冷漠羽派了不少暗卫出去调查他的背景,已无所谓,幸好,对方对沧澜对他极其忠心,久而久之也不在打探对方的背景。
如今无意流露出来的气势,让他暗吃一惊,这样的锋芒只有常年出于高高在上之人才会拥有的,这是从骨子里散发出来的,而不是一时的装腔作势。

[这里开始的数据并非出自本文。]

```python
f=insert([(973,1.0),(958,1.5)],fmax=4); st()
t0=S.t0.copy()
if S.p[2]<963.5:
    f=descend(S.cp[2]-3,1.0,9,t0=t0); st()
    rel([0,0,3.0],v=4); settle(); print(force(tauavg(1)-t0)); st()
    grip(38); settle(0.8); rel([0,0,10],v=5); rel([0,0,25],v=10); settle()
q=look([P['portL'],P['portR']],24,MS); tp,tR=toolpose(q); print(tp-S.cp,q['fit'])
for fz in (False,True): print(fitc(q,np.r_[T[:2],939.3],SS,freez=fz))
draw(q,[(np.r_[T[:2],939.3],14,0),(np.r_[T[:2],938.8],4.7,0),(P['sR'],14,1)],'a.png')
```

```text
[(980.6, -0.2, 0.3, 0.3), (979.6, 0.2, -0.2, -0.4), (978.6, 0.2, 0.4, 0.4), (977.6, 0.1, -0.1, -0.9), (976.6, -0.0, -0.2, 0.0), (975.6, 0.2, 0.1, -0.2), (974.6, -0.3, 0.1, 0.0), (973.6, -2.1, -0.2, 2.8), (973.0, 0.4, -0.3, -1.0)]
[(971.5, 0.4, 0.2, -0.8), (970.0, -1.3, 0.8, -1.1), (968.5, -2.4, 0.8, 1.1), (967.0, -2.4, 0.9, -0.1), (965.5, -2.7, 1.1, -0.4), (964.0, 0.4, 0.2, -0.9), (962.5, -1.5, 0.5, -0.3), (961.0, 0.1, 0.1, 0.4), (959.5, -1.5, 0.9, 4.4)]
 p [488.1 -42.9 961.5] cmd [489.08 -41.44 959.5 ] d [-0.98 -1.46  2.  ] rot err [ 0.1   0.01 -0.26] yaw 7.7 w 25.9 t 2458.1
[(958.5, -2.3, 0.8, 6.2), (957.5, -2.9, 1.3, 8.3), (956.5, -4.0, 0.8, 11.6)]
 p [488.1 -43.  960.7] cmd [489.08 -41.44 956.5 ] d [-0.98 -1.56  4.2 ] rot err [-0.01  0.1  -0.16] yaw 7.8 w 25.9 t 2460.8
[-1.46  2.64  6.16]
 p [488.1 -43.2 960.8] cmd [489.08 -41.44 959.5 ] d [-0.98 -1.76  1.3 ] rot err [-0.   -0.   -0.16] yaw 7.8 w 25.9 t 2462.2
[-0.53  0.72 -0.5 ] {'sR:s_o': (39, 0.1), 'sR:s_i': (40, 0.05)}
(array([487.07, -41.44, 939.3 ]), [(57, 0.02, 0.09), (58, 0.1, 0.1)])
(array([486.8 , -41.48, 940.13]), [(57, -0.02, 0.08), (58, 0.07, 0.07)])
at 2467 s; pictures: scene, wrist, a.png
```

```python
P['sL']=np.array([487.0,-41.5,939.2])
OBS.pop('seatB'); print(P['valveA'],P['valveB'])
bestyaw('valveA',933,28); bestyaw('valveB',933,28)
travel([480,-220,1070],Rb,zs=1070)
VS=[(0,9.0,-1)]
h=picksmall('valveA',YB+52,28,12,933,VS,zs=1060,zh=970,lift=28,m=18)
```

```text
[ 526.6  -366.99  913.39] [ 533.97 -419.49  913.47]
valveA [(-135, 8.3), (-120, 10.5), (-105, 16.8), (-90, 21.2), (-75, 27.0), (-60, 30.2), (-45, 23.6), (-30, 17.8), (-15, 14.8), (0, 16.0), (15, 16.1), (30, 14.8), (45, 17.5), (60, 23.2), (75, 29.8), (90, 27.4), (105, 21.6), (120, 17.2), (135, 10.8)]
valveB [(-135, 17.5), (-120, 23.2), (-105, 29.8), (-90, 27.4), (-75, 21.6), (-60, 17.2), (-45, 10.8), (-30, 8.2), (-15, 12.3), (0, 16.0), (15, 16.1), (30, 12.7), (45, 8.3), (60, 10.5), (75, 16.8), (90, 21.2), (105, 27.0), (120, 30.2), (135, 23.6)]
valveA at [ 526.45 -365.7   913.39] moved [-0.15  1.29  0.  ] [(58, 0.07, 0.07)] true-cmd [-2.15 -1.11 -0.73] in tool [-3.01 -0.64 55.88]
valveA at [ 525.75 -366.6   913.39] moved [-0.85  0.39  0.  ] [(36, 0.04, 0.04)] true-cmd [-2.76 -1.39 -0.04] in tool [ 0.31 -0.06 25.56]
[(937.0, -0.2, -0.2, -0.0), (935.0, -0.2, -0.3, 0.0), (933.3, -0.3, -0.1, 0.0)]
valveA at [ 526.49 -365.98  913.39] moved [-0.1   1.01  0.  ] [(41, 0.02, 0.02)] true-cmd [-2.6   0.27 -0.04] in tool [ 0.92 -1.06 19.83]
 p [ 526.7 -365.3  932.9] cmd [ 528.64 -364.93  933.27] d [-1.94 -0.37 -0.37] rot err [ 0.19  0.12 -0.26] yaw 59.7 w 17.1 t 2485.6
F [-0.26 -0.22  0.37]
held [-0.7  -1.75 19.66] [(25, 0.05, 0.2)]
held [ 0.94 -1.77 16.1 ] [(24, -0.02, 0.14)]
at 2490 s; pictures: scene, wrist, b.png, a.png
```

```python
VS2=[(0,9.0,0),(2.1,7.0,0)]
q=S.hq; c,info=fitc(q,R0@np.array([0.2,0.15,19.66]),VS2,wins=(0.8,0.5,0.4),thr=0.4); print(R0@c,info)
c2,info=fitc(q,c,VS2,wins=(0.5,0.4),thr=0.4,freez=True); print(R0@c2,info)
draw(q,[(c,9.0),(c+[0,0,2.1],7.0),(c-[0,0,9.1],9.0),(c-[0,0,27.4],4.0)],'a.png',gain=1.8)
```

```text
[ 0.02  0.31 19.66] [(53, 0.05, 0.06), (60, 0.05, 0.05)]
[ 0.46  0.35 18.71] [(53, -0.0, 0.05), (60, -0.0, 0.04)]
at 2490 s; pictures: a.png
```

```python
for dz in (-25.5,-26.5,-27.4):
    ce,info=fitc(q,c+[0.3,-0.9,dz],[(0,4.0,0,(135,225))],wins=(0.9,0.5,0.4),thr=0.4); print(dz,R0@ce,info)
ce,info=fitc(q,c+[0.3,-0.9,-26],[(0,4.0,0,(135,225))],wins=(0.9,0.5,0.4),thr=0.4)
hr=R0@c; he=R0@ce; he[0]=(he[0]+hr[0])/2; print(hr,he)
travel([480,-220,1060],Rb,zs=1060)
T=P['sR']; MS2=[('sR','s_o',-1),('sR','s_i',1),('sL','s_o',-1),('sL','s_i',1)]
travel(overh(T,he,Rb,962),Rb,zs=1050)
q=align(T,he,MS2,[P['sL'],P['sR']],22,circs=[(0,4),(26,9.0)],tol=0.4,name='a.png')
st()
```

“皇上,臣可以用项上人头担保,这件事定跟浅丫头无关!”苏老见气氛有些诡异,赶紧上前双手作揖道,“云相只是护妻心切,才着急说了胡话,请皇上不要怪罪。”
冷漠羽还在盘算如何接茬,看见苏老出声为夜氏夫妇开脱,烦躁的心情顿时平静下来。
如果云相真是其他国家派来的细作,这么多年暗中势力早就可以在沧澜国掀起一场风波,但是暗卫打探回来的消息是他从未在私底下跟其他朝臣走到,一直都在相府之中,极少出门,就算有其他官员上门,不是重要的事情几乎都不让进相府大门。
从种种迹象来看,他并无叛变之心,更不想跟任何人有所牵连。
不过这个夜浅,恐怕真是云相的软肋,为了她,如此大逆不道的话也说得出口,看起来是真急了!
如果换做其他人,他早就生气了,但是对方是云相,他不但不能怪罪还要顺着毛。
冷漠羽心里清楚,他确信对方有这个本事将任何事情摆平,如果逼走或者杀了他,都是沧澜的损失,如果他投靠敌国,沧澜的未来堪忧啊!
唐峰易见苏老出面为夜氏夫妇求情,顿时急了眼,他就害怕皇上太过于听信苏老的话,如此一来,侄子的事情就会不了了之。
“云相这话,是不是承认了夜参将杀死了臣家侄儿?”唐峰易盯着夜邪轻声说道。
夜邪脸色不太好看,这个问题太直接,自然不能当面回答。
“承认与不承认有何区别?你们不是已经认定了浅浅就是凶手了吗?”
“皇上,臣并未撒谎,京城很多百姓都是亲眼瞧见的啊,当时还出动了京兆尹府衙的捕快。”唐峰易见对方要偷换概念,赶紧说道,“皇上,你可知那个女人有多狠毒,派人伤了我侄儿的子孙根,让他不能人道,他可是我们唐家九代单传,就这样死了,我们唐家可算是断了香火啊!”
越说越激动,唐峰易双脚齐齐下跪,朝着冷漠羽的方向不停地磕头,一副惨烈的模样。
跟唐峰易一个党派之人,自然也是跪下身求冷漠羽对夜浅抓捕归案,这样猖狂之人,定会为祸京城。
超过三分之一的人都跪了下来,冷漠羽顿时脸色有些阴沉,这些老匹夫是想逼着他就范啊!
不过他的倔脾气上来,如果这些人再逼他,直接将其全部赶回老家种田去,这些官可以不理,却不能不管京城百姓,如此凶案发生在众目睽睽之下,定要找个理由堵住悠悠之口,否则皇威有损。
苏老也是看出对方的为难,带头下跪,以火流国为由,求皇上放过夜浅。
苏老一派自然也是跪下身。
这件事关乎云相,这一派自然也跟着苏老一起。